Para Wim Wenders foi uma "enorme revelação" descobrir pelas fotografias de Sebastião Salgado que quase metade do planeta está em estado genuíno, descontaminado.
— E também foi uma alegria face a todo o nosso pessimismo de dizer que já fizemos muitos estragos e que já é tarde demais. Não se trata de uma contradição, ainda há muitas razões para o pessimismo, mas é revigorante ver que há tanta natureza que resta e comunidades não atingidas por nossas doenças — acrescenta.
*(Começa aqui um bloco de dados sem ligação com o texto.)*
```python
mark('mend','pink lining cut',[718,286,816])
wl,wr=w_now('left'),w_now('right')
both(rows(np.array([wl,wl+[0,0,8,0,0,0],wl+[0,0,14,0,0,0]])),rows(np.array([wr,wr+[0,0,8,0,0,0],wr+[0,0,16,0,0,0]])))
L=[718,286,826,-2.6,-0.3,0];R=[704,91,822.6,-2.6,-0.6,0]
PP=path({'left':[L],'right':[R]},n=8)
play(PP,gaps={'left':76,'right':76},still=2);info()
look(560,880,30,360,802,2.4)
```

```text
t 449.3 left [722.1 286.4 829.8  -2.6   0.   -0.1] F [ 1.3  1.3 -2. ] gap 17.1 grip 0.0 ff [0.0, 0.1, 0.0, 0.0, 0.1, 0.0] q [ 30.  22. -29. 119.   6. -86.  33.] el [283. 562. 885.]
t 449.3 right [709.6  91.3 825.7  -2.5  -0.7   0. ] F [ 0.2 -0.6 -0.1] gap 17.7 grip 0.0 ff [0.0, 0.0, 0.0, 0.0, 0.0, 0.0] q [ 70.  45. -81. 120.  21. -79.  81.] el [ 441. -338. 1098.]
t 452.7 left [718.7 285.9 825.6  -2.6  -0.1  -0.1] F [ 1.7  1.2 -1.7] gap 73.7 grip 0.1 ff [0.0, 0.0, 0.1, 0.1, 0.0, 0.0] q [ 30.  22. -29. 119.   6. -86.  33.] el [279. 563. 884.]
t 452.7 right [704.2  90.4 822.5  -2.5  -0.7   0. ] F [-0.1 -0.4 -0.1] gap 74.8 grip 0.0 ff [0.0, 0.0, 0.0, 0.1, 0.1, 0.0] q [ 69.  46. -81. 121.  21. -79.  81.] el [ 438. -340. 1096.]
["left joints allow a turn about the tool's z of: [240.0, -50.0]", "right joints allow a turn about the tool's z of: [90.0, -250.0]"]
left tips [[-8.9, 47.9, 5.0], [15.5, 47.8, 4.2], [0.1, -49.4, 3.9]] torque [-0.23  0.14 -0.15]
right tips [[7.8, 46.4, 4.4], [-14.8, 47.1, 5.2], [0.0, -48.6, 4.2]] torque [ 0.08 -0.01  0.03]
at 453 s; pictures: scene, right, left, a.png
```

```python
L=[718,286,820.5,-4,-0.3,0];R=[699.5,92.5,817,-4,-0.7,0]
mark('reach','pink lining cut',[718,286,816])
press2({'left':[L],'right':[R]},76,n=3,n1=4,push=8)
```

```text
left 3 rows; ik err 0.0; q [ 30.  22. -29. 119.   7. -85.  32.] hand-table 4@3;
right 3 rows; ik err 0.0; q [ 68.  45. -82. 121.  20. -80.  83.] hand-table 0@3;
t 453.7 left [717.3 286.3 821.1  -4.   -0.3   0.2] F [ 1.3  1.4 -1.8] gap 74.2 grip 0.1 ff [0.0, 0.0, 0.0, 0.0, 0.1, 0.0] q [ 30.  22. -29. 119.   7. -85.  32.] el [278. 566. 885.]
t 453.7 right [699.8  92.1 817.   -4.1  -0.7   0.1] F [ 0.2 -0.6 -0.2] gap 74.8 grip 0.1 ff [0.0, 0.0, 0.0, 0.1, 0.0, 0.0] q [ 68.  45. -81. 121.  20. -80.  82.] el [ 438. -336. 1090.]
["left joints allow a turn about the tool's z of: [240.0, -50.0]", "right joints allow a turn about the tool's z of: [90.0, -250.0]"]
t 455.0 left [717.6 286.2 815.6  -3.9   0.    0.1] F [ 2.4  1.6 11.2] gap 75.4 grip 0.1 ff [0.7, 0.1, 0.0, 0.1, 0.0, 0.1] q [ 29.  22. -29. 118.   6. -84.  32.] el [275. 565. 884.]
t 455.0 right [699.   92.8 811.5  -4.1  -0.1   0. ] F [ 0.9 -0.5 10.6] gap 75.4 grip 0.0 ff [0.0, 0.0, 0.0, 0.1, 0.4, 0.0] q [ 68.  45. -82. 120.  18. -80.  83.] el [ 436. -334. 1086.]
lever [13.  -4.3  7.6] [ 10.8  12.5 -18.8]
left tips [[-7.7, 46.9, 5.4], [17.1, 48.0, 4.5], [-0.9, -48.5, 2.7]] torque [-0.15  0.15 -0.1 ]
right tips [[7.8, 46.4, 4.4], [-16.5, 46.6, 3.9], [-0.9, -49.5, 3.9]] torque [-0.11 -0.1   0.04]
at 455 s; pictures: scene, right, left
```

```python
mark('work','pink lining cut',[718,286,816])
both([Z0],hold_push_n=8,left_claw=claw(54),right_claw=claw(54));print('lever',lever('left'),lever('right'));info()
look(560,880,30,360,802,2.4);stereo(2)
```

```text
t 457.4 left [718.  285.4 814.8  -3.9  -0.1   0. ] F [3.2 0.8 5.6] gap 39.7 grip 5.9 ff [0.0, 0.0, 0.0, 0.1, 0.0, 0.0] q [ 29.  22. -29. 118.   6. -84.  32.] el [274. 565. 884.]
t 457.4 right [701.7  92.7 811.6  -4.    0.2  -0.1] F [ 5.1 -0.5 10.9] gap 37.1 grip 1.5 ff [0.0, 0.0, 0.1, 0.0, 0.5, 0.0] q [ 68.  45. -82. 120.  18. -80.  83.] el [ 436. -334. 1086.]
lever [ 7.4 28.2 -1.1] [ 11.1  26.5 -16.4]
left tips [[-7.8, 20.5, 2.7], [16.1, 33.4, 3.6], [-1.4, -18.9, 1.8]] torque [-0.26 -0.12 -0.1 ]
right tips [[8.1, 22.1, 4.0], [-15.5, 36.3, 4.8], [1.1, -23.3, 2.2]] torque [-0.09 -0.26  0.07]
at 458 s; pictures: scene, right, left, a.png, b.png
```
O filme deverá estar finalizado na mesma época do lançamento do livro "Gênesis", numa luxuosa edição da Taschen, e da inauguração da exposição fotográfica itinerante até 2015, com première mundial em abril de 2013, no Museu de História Natural de Londres. No mês seguinte, as imagens serão exibidas no Rio, no Jardim Botânico. Em setembro, a mostra chega a São Paulo, no Sesc Belenzinho.
Além de reaproximar pai e filho, o projeto do filme serviu para incrementar a amizade entre Wim Wenders e Sebastião Salgado, o que influencia na apreensão da obra.
— É algo que se torna cada vez mais complexo, quando se conhece a pessoa. Quando se sabe do carinho que ele tem por tudo o que fotografa. E quando se conhece os sacrifícios em sua vida para poder fazê-lo. Tudo isso traz outras densidades. E nos tornamos mais amigos e nos demos conta de que somos dois grandes fanáticos por futebol — conclui sorrindo Wenders, que no início do ano que vem começará a filmar em Quebec, no Canadá, "Everything will be fine" ("Tudo vai ficar bem"), um longa-metragem de ficção em torno de um drama familiar.